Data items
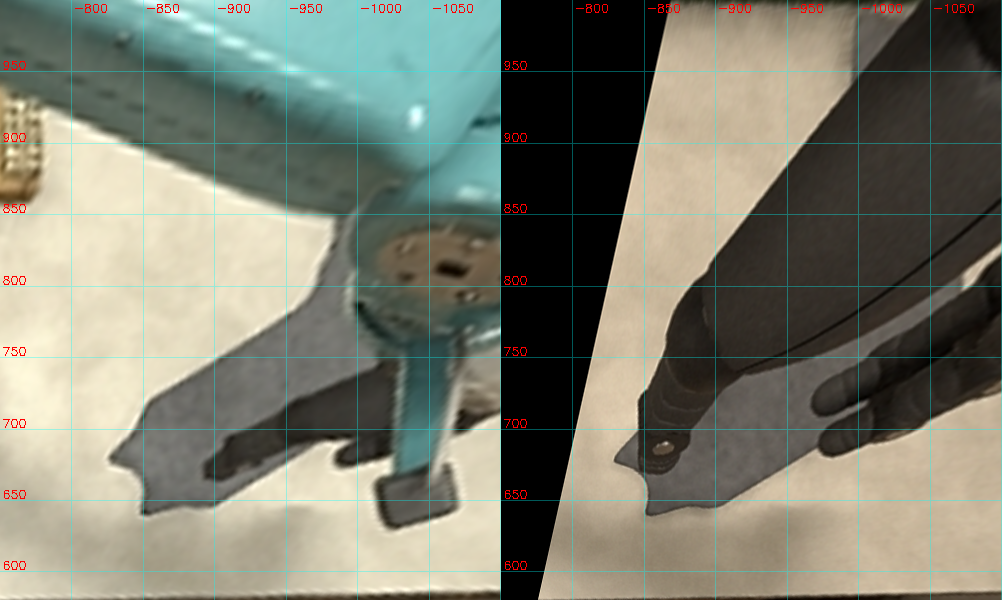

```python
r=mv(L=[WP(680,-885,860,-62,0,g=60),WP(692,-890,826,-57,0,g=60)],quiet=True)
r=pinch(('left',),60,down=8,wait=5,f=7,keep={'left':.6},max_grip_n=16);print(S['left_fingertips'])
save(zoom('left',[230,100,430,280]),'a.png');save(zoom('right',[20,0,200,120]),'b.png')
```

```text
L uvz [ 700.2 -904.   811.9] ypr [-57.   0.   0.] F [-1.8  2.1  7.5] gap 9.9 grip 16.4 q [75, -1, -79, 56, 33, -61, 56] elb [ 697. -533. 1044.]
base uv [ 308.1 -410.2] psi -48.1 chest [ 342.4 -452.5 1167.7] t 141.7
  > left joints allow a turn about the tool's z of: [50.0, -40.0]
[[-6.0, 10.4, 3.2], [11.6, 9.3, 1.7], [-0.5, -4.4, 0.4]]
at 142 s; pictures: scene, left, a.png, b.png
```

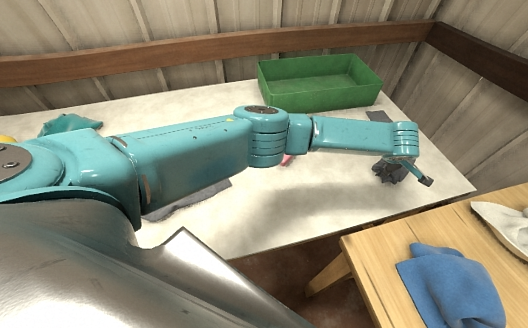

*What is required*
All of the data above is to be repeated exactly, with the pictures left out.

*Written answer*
```python
r=mv(L=[WP(680,-885,860,-62,0,g=60),WP(692,-890,826,-57,0,g=60)],quiet=True)
r=pinch(('left',),60,down=8,wait=5,f=7,keep={'left':.6},max_grip_n=16);print(S['left_fingertips'])
save(zoom('left',[230,100,430,280]),'a.png');save(zoom('right',[20,0,200,120]),'b.png')
```

```text
L uvz [ 700.2 -904.   811.9] ypr [-57.   0.   0.] F [-1.8  2.1  7.5] gap 9.9 grip 16.4 q [75, -1, -79, 56, 33, -61, 56] elb [ 697. -533. 1044.]
base uv [ 308.1 -410.2] psi -48.1 chest [ 342.4 -452.5 1167.7] t 141.7
  > left joints allow a turn about the tool's z of: [50.0, -40.0]
[[-6.0, 10.4, 3.2], [11.6, 9.3, 1.7], [-0.5, -4.4, 0.4]]
at 142 s; pictures: scene, left, a.png, b.png
```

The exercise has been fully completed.